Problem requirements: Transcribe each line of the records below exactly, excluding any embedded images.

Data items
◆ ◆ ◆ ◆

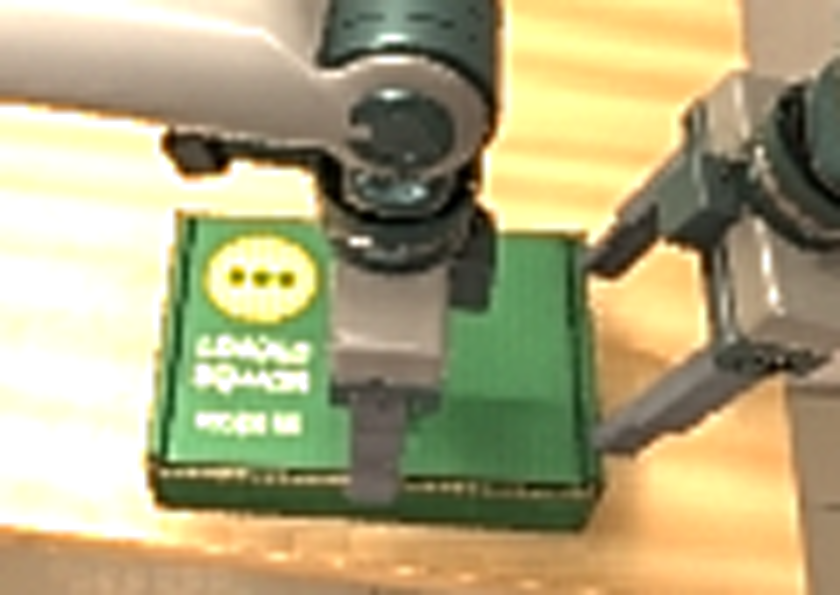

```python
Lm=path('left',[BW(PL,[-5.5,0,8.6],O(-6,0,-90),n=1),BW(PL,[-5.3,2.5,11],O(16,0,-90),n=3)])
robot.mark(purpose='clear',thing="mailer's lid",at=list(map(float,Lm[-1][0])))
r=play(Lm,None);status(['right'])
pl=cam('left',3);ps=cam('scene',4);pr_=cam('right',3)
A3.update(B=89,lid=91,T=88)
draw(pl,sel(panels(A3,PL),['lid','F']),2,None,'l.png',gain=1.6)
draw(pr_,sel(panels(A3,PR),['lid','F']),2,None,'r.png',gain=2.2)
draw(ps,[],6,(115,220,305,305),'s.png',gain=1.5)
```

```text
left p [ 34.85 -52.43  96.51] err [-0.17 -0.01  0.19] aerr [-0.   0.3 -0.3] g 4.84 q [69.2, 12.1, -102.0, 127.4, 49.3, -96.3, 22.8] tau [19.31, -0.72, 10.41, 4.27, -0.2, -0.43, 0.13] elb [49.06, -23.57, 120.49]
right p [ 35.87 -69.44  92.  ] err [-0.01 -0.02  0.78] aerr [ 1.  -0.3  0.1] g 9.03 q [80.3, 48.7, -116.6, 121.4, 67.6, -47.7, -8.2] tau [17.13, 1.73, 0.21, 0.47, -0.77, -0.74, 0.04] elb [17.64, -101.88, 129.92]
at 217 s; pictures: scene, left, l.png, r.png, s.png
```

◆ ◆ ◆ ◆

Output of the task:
```python
Lm=path('left',[BW(PL,[-5.5,0,8.6],O(-6,0,-90),n=1),BW(PL,[-5.3,2.5,11],O(16,0,-90),n=3)])
robot.mark(purpose='clear',thing="mailer's lid",at=list(map(float,Lm[-1][0])))
r=play(Lm,None);status(['right'])
pl=cam('left',3);ps=cam('scene',4);pr_=cam('right',3)
A3.update(B=89,lid=91,T=88)
draw(pl,sel(panels(A3,PL),['lid','F']),2,None,'l.png',gain=1.6)
draw(pr_,sel(panels(A3,PR),['lid','F']),2,None,'r.png',gain=2.2)
draw(ps,[],6,(115,220,305,305),'s.png',gain=1.5)
```

```text
left p [ 34.85 -52.43  96.51] err [-0.17 -0.01  0.19] aerr [-0.   0.3 -0.3] g 4.84 q [69.2, 12.1, -102.0, 127.4, 49.3, -96.3, 22.8] tau [19.31, -0.72, 10.41, 4.27, -0.2, -0.43, 0.13] elb [49.06, -23.57, 120.49]
right p [ 35.87 -69.44  92.  ] err [-0.01 -0.02  0.78] aerr [ 1.  -0.3  0.1] g 9.03 q [80.3, 48.7, -116.6, 121.4, 67.6, -47.7, -8.2] tau [17.13, 1.73, 0.21, 0.47, -0.77, -0.74, 0.04] elb [17.64, -101.88, 129.92]
at 217 s; pictures: scene, left, l.png, r.png, s.png
```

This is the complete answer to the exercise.